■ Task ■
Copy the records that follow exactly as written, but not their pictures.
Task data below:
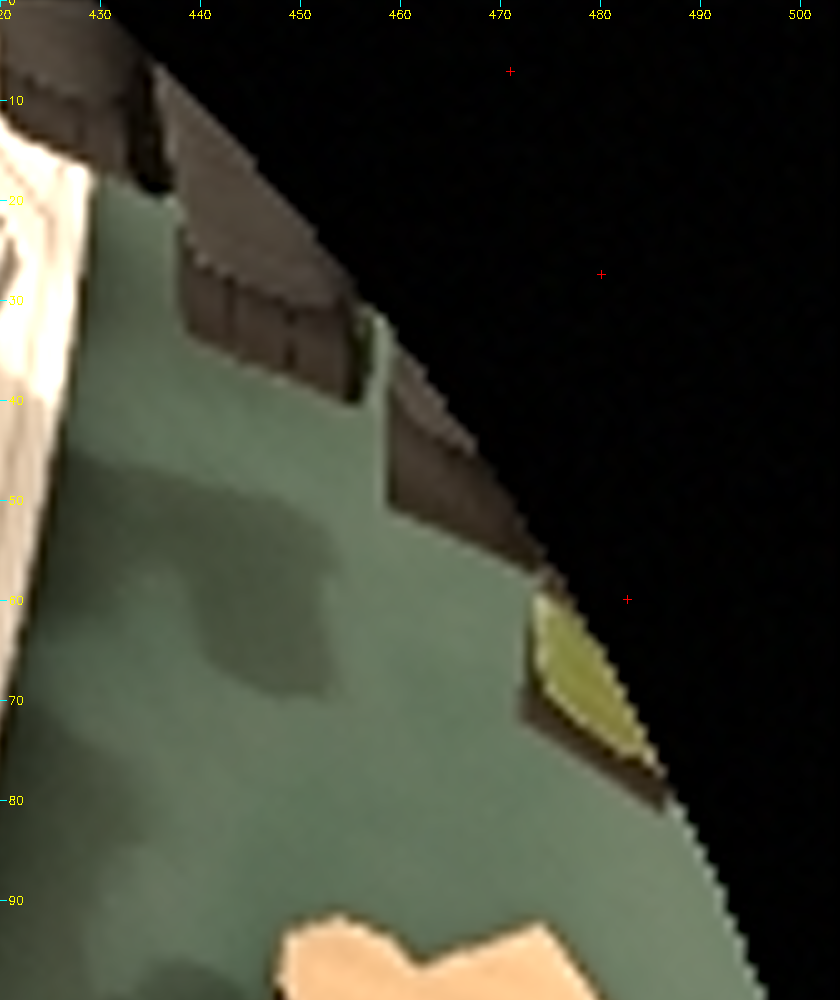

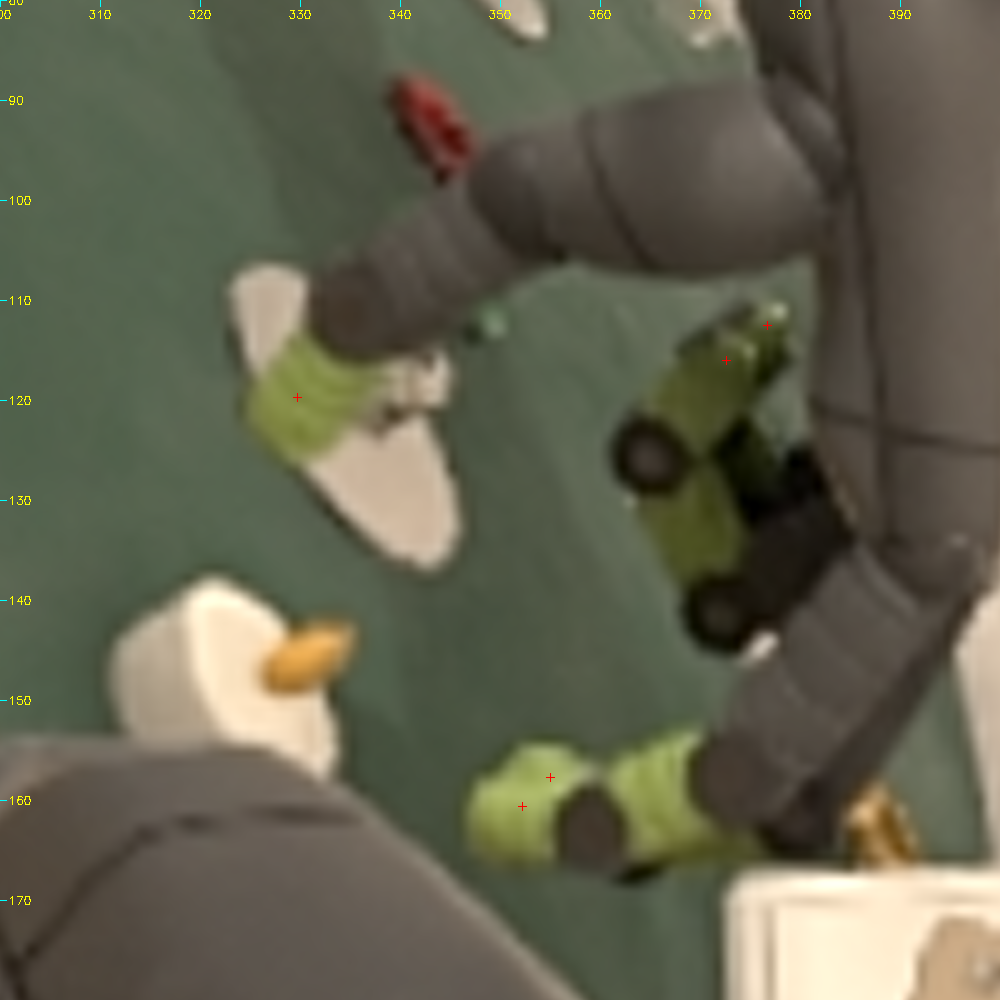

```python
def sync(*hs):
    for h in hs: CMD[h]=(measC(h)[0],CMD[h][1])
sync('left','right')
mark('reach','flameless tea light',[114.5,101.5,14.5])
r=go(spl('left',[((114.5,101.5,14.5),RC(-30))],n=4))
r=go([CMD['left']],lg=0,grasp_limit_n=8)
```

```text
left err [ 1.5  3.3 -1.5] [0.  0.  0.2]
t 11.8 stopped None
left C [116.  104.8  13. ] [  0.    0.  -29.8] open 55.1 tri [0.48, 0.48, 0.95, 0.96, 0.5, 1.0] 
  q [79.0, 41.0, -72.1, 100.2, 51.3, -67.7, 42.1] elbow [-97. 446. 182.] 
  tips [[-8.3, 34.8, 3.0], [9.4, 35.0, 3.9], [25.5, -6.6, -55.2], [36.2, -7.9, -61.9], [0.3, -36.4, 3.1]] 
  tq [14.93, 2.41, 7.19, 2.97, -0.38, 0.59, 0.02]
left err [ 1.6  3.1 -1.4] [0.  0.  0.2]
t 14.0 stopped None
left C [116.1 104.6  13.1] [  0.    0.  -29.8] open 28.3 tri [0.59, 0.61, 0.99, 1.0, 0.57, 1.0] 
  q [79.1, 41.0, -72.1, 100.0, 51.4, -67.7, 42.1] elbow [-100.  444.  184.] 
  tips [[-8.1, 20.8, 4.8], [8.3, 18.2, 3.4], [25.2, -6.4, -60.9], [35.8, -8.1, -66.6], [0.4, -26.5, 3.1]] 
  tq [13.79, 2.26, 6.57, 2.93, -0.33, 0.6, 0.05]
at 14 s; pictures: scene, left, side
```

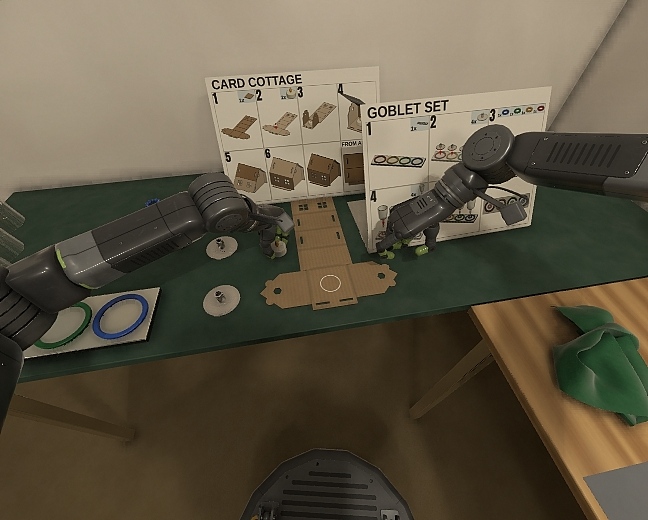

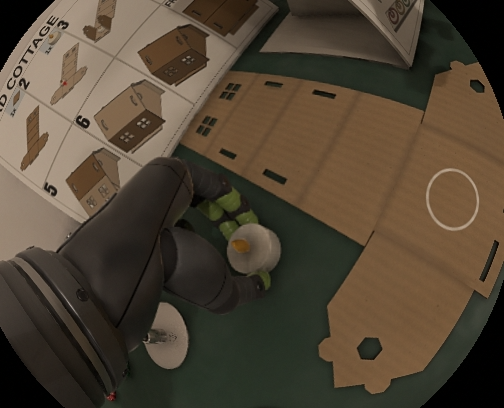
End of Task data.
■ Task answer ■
```python
def sync(*hs):
    for h in hs: CMD[h]=(measC(h)[0],CMD[h][1])
sync('left','right')
mark('reach','flameless tea light',[114.5,101.5,14.5])
r=go(spl('left',[((114.5,101.5,14.5),RC(-30))],n=4))
r=go([CMD['left']],lg=0,grasp_limit_n=8)
```

```text
left err [ 1.5  3.3 -1.5] [0.  0.  0.2]
t 11.8 stopped None
left C [116.  104.8  13. ] [  0.    0.  -29.8] open 55.1 tri [0.48, 0.48, 0.95, 0.96, 0.5, 1.0] 
  q [79.0, 41.0, -72.1, 100.2, 51.3, -67.7, 42.1] elbow [-97. 446. 182.] 
  tips [[-8.3, 34.8, 3.0], [9.4, 35.0, 3.9], [25.5, -6.6, -55.2], [36.2, -7.9, -61.9], [0.3, -36.4, 3.1]] 
  tq [14.93, 2.41, 7.19, 2.97, -0.38, 0.59, 0.02]
left err [ 1.6  3.1 -1.4] [0.  0.  0.2]
t 14.0 stopped None
left C [116.1 104.6  13.1] [  0.    0.  -29.8] open 28.3 tri [0.59, 0.61, 0.99, 1.0, 0.57, 1.0] 
  q [79.1, 41.0, -72.1, 100.0, 51.4, -67.7, 42.1] elbow [-100.  444.  184.] 
  tips [[-8.1, 20.8, 4.8], [8.3, 18.2, 3.4], [25.2, -6.4, -60.9], [35.8, -8.1, -66.6], [0.4, -26.5, 3.1]] 
  tq [13.79, 2.26, 6.57, 2.93, -0.33, 0.6, 0.05]
at 14 s; pictures: scene, left, side
```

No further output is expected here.